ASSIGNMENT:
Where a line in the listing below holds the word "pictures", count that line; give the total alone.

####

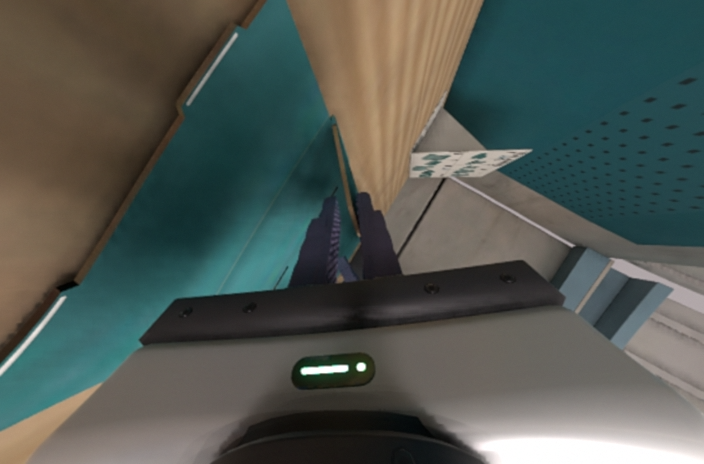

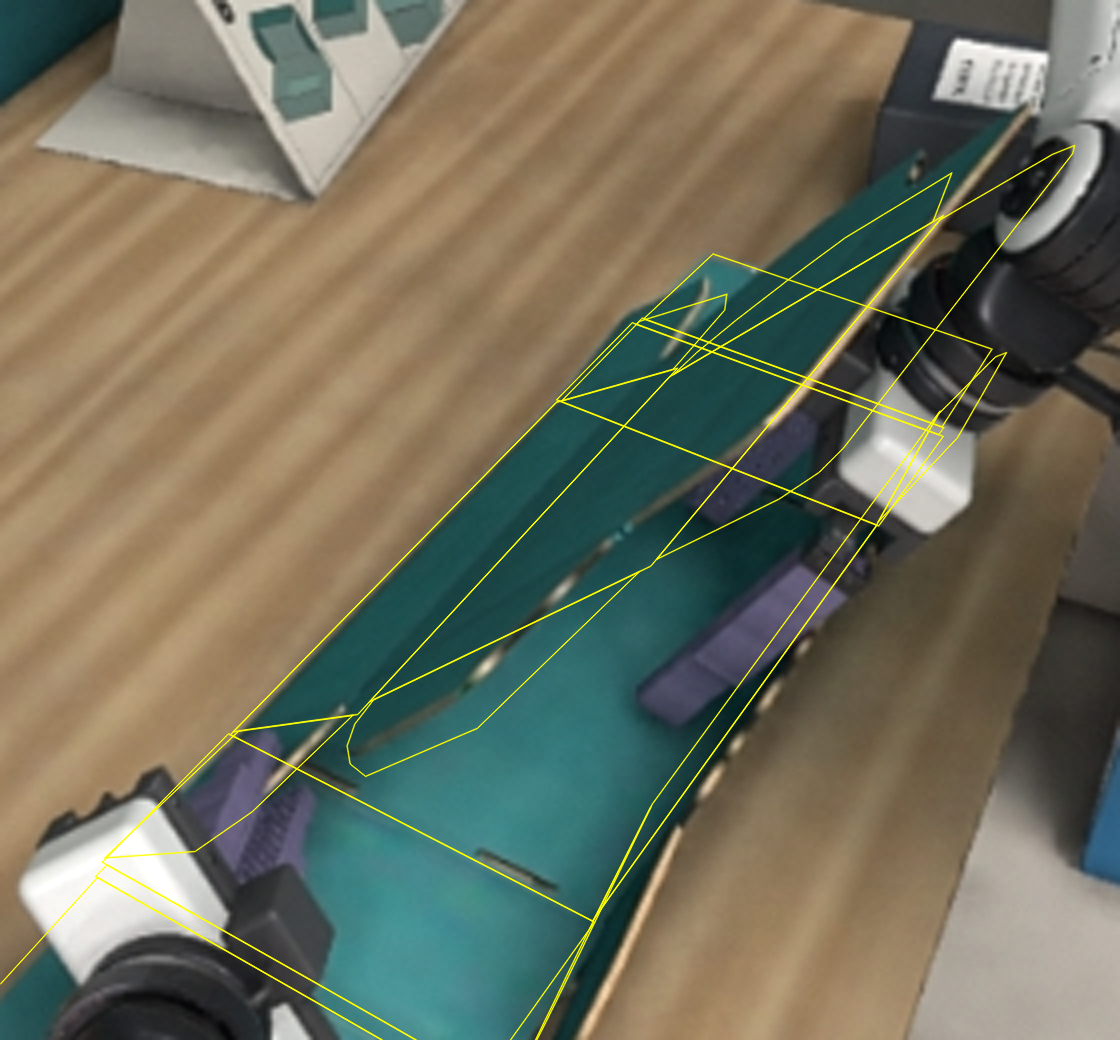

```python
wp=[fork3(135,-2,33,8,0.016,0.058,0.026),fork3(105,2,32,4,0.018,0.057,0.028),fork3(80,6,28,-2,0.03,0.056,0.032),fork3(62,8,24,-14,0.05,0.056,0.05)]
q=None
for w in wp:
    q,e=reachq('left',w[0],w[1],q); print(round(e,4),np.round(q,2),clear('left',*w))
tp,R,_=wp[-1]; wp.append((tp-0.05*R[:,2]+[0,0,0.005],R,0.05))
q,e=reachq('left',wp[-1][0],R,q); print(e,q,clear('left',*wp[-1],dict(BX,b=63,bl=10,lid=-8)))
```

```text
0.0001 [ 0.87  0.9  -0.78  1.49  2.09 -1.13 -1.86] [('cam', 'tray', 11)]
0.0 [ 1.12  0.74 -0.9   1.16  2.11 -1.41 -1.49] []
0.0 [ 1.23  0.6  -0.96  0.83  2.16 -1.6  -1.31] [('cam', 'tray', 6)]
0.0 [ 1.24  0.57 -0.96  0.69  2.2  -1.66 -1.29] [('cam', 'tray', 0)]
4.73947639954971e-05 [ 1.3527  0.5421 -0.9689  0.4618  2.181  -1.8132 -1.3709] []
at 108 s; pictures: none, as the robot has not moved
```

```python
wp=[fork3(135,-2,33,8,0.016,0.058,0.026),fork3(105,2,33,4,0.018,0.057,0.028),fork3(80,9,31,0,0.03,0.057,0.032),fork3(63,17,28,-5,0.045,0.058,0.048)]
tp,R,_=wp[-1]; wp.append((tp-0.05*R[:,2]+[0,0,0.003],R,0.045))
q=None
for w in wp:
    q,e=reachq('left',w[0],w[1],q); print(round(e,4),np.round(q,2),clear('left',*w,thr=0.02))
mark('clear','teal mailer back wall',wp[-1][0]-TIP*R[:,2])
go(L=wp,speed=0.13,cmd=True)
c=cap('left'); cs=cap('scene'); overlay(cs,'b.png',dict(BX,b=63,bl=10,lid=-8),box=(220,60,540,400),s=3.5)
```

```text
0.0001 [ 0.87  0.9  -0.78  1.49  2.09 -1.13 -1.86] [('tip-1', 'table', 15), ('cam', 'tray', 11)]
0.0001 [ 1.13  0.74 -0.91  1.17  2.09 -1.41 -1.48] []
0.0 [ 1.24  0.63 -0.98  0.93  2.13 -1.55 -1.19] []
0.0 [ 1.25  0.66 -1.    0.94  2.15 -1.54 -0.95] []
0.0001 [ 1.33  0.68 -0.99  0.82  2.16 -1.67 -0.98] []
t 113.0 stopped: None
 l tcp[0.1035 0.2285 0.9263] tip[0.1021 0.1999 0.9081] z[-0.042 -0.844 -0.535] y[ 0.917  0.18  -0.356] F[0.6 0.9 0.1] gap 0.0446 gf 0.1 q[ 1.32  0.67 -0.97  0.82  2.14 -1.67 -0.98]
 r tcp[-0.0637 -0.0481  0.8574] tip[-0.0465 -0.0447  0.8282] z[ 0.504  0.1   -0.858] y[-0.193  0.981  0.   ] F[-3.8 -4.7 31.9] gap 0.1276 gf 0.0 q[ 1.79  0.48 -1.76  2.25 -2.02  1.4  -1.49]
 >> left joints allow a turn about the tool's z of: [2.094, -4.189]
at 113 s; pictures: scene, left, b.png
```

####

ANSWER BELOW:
2